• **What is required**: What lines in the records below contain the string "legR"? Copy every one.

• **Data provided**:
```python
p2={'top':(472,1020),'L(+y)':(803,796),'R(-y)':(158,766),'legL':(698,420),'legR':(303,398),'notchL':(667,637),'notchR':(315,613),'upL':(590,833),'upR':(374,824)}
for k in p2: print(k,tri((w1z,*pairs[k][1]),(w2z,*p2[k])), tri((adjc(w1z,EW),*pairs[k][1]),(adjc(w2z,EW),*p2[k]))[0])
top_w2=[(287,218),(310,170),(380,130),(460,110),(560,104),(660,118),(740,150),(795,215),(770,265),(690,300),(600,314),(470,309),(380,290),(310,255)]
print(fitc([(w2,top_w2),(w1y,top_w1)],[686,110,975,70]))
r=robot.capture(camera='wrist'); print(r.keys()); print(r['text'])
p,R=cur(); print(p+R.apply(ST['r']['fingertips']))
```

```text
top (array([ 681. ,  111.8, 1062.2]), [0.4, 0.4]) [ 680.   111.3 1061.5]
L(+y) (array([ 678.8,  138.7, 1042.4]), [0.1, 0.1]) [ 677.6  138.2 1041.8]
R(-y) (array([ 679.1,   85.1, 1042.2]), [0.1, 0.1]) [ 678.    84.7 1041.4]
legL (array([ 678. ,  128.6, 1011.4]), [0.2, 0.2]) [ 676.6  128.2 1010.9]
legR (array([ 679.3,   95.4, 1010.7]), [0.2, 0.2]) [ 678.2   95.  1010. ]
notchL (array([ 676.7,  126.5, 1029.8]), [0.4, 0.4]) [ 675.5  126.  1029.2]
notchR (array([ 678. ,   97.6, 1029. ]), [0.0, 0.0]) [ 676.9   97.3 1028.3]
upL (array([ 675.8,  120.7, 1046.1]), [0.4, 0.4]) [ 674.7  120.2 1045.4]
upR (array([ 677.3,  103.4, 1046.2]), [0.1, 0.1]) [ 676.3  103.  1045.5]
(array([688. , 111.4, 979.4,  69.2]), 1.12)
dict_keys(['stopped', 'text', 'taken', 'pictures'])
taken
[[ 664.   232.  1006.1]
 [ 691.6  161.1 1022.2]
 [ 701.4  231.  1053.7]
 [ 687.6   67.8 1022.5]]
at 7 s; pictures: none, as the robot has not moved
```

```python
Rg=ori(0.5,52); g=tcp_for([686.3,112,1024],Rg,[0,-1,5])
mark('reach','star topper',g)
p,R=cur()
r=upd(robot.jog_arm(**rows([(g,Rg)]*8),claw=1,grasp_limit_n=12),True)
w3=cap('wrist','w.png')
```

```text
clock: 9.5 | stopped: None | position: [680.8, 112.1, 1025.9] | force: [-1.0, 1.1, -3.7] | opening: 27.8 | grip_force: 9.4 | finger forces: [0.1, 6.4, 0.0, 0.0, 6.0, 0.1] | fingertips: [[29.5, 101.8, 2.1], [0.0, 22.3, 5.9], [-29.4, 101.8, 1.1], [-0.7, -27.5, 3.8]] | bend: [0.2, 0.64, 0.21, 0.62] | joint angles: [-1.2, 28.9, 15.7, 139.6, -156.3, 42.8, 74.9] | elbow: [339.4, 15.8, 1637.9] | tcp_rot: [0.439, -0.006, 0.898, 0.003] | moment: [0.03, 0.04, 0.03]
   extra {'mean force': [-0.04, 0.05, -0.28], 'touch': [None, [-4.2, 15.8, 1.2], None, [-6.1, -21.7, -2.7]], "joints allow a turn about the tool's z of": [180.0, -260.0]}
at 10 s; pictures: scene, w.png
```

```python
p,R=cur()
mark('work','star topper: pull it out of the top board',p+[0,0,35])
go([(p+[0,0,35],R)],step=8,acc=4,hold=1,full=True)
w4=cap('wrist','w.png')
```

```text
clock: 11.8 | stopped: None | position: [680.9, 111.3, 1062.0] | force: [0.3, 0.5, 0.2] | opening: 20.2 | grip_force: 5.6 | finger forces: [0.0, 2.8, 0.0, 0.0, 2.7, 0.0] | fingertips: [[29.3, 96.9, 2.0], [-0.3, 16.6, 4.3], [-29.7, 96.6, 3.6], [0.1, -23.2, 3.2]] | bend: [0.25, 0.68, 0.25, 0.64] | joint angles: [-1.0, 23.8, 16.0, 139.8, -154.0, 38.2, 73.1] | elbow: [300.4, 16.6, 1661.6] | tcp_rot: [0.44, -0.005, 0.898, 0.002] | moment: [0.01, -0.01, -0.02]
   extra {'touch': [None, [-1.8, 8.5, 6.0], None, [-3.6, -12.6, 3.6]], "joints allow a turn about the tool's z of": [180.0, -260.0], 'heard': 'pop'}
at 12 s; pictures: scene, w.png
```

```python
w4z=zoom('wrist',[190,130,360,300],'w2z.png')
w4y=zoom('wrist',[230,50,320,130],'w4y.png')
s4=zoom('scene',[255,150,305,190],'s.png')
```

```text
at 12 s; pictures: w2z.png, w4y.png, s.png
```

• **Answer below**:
p2={'top':(472,1020),'L(+y)':(803,796),'R(-y)':(158,766),'legL':(698,420),'legR':(303,398),'notchL':(667,637),'notchR':(315,613),'upL':(590,833),'upR':(374,824)}
legR (array([ 679.3,   95.4, 1010.7]), [0.2, 0.2]) [ 678.2   95.  1010. ]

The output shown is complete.